Supply Your Own Punch Line

WNBC in New York reports:
VERMONT -- People for the Ethical Treatment of Animals sent a letter to Ben Cohen and Jerry Greenfield, cofounders of Ben & Jerry's Homemade Inc., urging them to replace cow's milk they use in their ice cream products with human breast milk, according to a statement recently released by a PETA spokeswoman.

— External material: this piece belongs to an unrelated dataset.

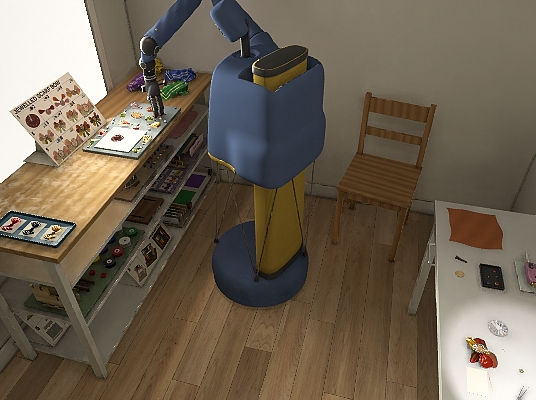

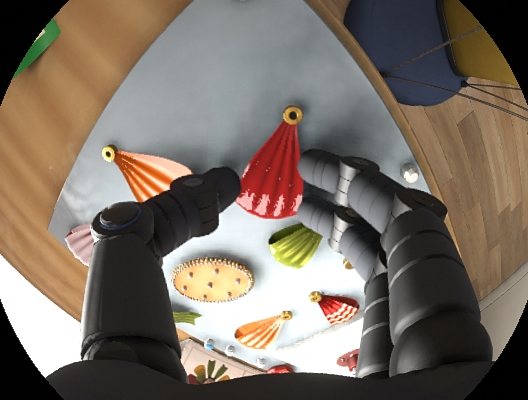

"PETA's request comes in the wake of news reports that a Swiss restaurant owner will begin purchasing breast milk from nursing mothers and substituting breast milk for 75 percent of the cow's milk in the food he serves," the statement says.

PETA officials say a move to human breast milk would lessen the suffering of dairy cows and their babies on factory farms and benefit human health.

"The fact that human adults consume huge quantities of dairy products made from milk that was meant for a baby cow just doesn't make sense," says PETA Executive Vice President Tracy Reiman. "Everyone knows that 'the breast is best,' so Ben & Jerry's could do consumers and cows a big favor by making the switch to breast milk."
We wonder if adoption of such a plan would spur the creation of a more anatomically correct cherry to use atop sundaes.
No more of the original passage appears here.